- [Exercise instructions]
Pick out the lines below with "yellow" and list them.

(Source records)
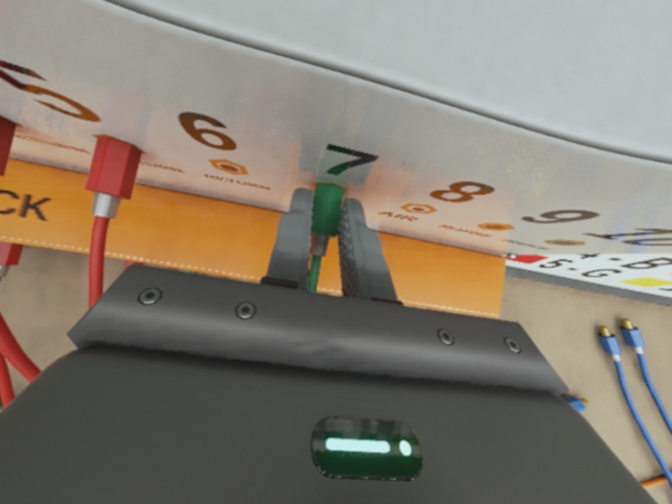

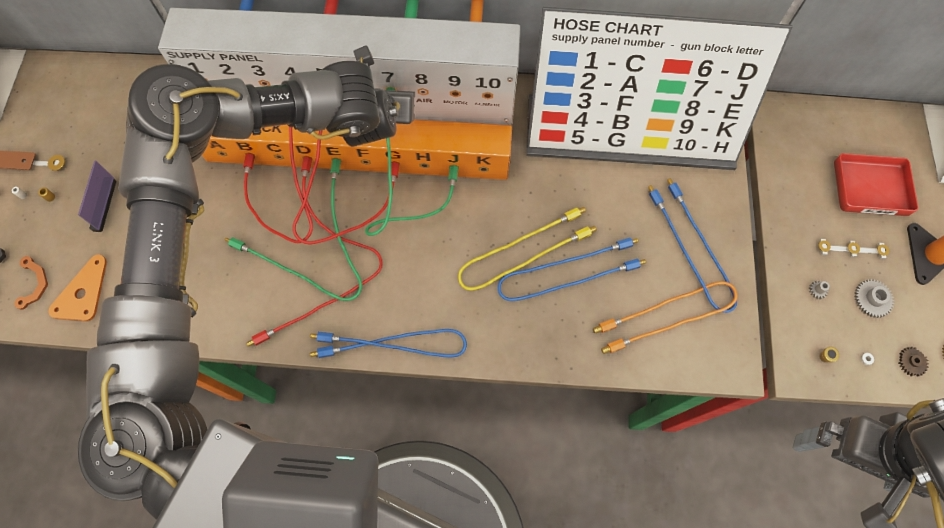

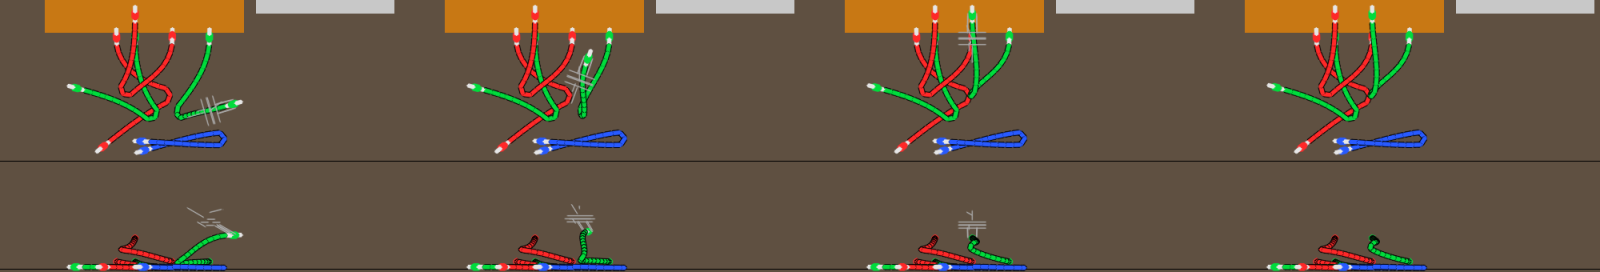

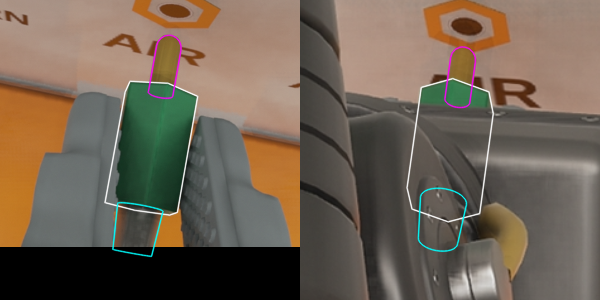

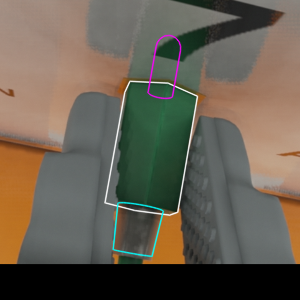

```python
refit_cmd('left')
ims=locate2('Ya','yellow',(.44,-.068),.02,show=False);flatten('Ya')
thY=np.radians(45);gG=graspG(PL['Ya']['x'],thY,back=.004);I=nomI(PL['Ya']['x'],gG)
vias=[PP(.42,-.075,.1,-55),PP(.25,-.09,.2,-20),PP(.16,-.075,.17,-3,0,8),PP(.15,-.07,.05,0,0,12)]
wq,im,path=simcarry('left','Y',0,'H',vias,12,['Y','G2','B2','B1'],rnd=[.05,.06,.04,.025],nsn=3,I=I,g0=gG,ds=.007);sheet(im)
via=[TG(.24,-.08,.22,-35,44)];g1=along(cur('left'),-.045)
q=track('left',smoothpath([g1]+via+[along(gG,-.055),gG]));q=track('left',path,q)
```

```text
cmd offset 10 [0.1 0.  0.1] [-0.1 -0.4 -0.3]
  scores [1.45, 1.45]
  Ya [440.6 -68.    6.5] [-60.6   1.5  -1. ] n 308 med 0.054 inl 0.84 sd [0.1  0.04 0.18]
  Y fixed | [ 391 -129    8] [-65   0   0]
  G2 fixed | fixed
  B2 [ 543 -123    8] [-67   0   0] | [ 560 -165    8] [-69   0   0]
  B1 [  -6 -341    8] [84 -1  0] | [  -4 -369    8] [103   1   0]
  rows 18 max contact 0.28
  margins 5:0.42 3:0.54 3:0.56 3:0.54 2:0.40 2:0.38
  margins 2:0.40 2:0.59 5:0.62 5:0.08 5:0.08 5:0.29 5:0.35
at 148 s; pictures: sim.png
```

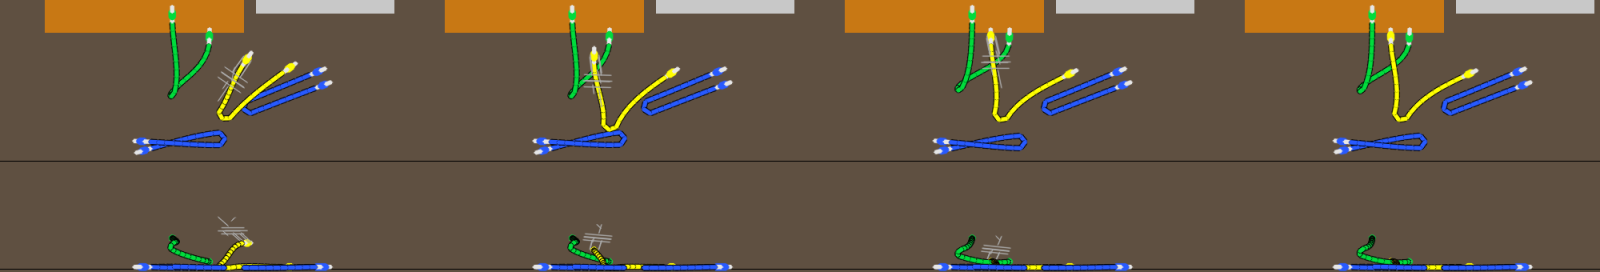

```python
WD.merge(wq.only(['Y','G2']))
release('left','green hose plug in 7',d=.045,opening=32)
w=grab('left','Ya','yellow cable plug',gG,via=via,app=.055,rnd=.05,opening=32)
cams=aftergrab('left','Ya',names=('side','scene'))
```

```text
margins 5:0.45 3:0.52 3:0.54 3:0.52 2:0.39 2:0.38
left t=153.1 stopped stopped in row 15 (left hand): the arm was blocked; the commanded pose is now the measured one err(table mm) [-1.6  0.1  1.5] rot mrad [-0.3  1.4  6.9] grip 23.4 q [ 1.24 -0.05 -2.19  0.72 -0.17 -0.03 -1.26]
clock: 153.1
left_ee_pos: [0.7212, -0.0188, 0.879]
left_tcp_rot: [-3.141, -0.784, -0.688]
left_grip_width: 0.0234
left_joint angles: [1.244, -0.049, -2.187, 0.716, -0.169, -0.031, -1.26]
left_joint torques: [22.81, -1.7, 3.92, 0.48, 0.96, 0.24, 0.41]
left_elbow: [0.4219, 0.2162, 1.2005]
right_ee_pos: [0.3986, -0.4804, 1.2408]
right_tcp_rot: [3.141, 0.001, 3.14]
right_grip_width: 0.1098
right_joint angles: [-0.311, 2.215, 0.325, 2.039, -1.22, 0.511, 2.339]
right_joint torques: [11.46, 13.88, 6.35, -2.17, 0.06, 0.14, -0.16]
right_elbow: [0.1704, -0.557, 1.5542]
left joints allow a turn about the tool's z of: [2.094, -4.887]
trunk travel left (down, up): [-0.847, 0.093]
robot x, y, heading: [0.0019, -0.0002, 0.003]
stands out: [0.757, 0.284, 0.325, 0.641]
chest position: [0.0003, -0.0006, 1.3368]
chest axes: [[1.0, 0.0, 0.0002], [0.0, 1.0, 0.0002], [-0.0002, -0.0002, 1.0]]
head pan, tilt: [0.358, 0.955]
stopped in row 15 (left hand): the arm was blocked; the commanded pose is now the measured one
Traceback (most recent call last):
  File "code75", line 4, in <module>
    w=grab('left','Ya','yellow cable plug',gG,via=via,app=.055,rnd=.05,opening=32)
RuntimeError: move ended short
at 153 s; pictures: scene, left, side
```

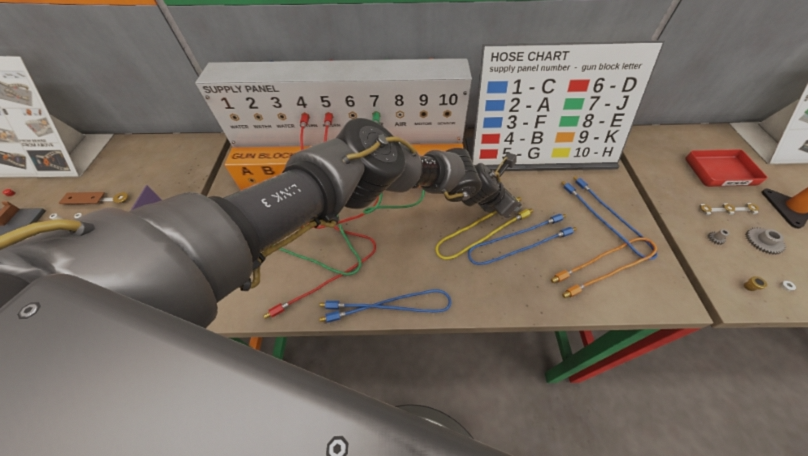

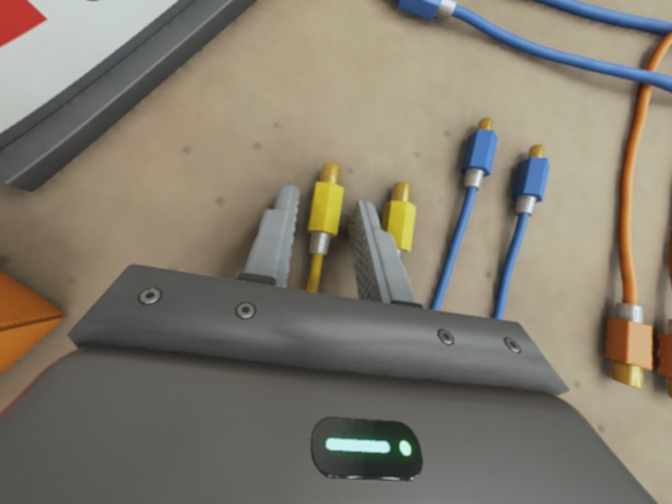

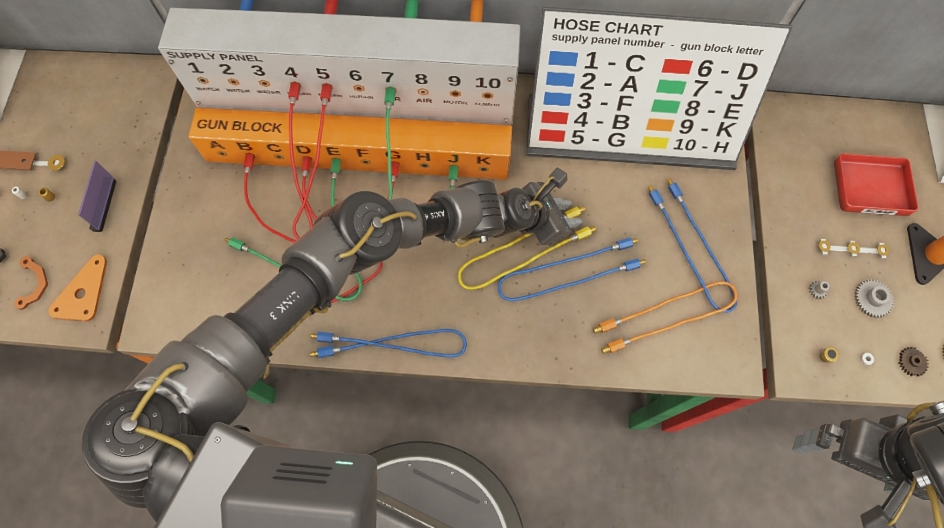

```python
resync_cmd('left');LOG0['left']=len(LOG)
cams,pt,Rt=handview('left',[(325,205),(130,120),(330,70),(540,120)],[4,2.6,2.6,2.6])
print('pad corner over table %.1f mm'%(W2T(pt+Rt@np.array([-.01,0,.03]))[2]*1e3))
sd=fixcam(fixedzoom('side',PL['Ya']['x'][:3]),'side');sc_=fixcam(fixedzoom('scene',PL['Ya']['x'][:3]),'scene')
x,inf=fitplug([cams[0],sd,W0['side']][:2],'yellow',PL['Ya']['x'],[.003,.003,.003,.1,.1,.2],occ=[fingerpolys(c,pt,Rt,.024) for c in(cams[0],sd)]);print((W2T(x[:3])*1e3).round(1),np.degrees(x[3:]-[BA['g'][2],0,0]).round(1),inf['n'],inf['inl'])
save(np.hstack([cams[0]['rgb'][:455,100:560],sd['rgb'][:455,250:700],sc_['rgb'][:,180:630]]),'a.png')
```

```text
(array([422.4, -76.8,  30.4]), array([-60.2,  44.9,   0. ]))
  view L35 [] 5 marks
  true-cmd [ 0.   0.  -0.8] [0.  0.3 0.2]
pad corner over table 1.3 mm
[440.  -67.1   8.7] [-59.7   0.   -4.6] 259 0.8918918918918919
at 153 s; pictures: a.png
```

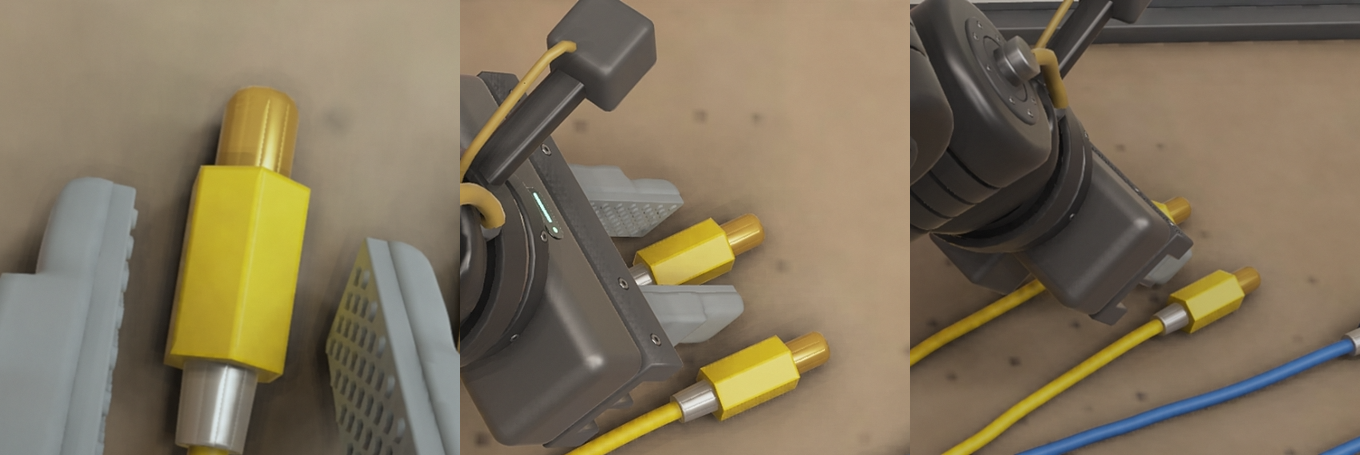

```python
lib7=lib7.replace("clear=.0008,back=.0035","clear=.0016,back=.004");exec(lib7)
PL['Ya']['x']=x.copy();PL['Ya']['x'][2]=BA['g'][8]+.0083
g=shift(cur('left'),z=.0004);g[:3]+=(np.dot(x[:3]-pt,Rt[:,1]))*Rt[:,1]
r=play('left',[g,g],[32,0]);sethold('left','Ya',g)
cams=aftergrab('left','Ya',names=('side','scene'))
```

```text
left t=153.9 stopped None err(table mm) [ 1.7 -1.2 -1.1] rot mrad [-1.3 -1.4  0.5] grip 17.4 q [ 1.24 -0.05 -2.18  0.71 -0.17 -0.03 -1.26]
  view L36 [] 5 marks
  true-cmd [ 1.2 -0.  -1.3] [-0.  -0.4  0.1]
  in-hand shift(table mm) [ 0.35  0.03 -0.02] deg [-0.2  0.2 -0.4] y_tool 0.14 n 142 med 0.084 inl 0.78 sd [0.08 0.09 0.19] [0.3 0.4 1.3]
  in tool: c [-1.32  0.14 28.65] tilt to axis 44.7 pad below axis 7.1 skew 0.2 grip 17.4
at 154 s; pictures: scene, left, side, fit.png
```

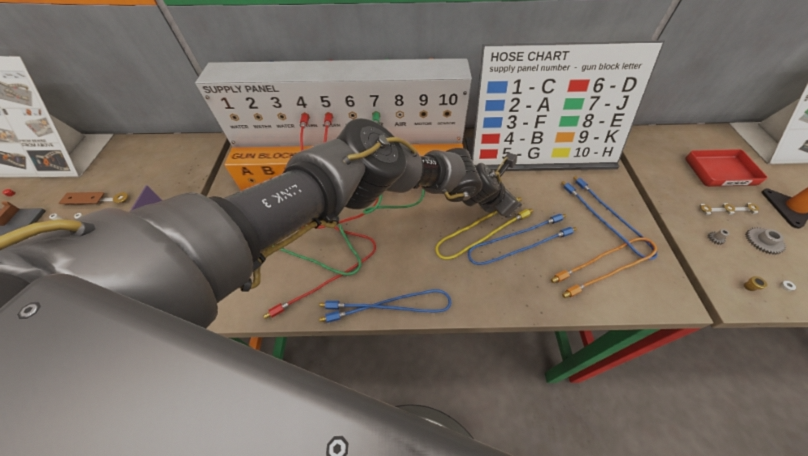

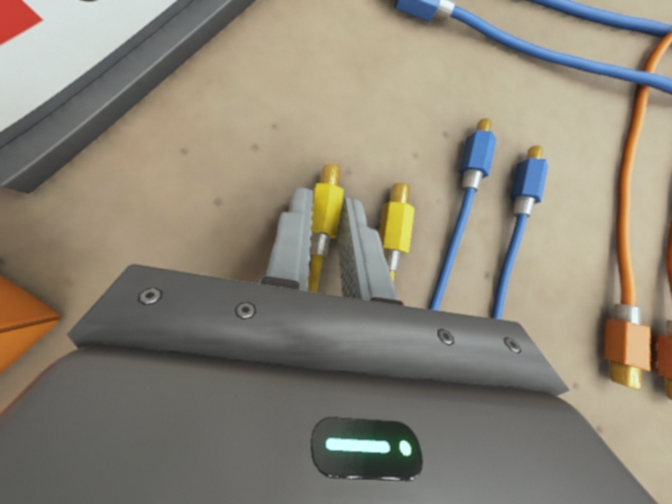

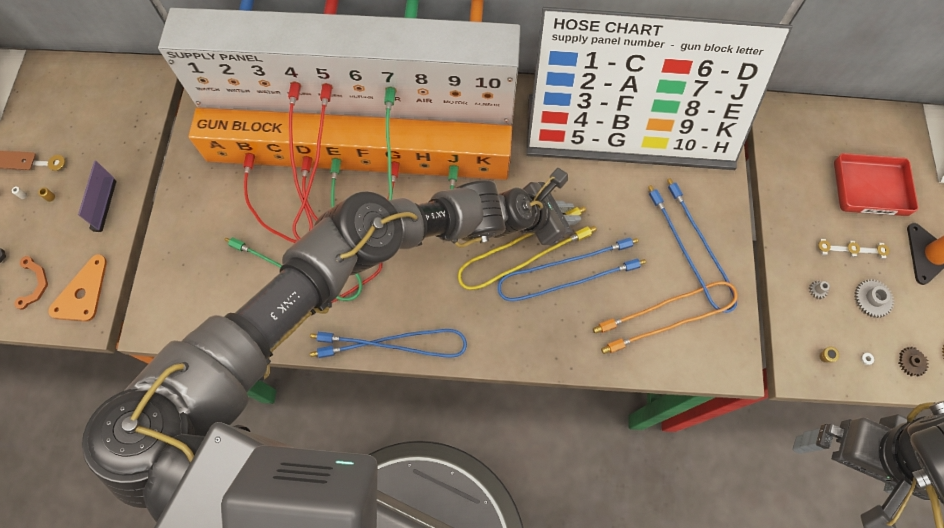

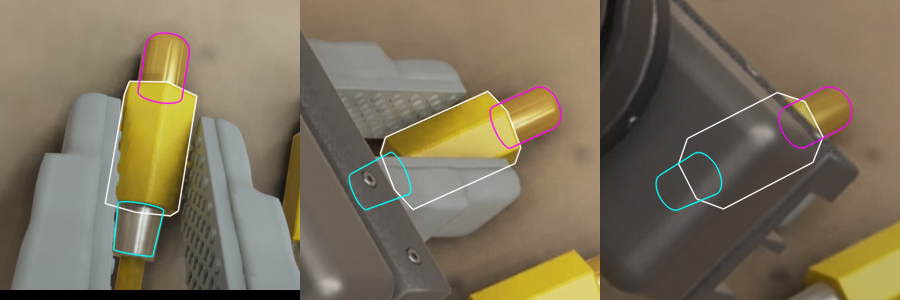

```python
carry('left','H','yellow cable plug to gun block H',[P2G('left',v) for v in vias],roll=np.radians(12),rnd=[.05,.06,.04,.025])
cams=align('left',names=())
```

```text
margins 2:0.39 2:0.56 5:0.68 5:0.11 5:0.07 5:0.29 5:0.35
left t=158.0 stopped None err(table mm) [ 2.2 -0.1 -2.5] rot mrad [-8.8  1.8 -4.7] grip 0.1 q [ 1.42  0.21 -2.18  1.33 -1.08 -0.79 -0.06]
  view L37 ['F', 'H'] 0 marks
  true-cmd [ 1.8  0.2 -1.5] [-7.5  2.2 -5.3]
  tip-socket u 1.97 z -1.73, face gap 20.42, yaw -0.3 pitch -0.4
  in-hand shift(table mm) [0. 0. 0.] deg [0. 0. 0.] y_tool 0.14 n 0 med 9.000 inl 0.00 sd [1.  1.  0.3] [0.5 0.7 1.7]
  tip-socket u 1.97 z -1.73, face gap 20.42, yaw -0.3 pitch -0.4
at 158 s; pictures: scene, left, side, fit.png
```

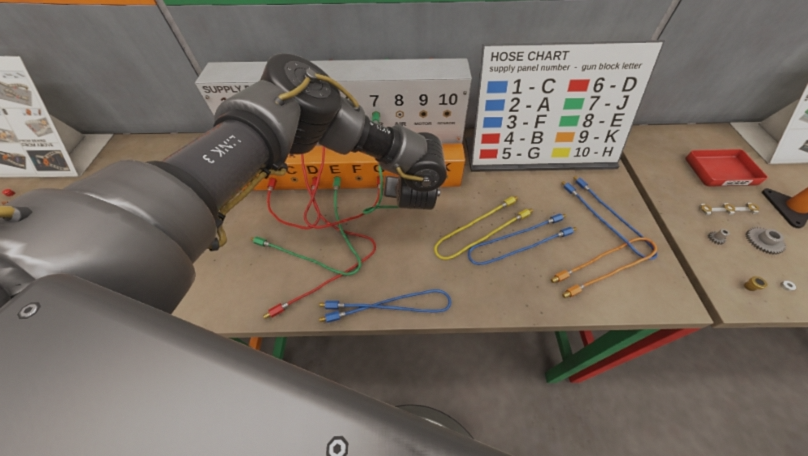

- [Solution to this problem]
ims=locate2('Ya','yellow',(.44,-.068),.02,show=False);flatten('Ya')
w=grab('left','Ya','yellow cable plug',gG,via=via,app=.055,rnd=.05,opening=32)
    w=grab('left','Ya','yellow cable plug',gG,via=via,app=.055,rnd=.05,opening=32)
x,inf=fitplug([cams[0],sd,W0['side']][:2],'yellow',PL['Ya']['x'],[.003,.003,.003,.1,.1,.2],occ=[fingerpolys(c,pt,Rt,.024) for c in(cams[0],sd)]);print((W2T(x[:3])*1e3).round(1),np.degrees(x[3:]-[BA['g'][2],0,0]).round(1),inf['n'],inf['inl'])
carry('left','H','yellow cable plug to gun block H',[P2G('left',v) for v in vias],roll=np.radians(12),rnd=[.05,.06,.04,.025])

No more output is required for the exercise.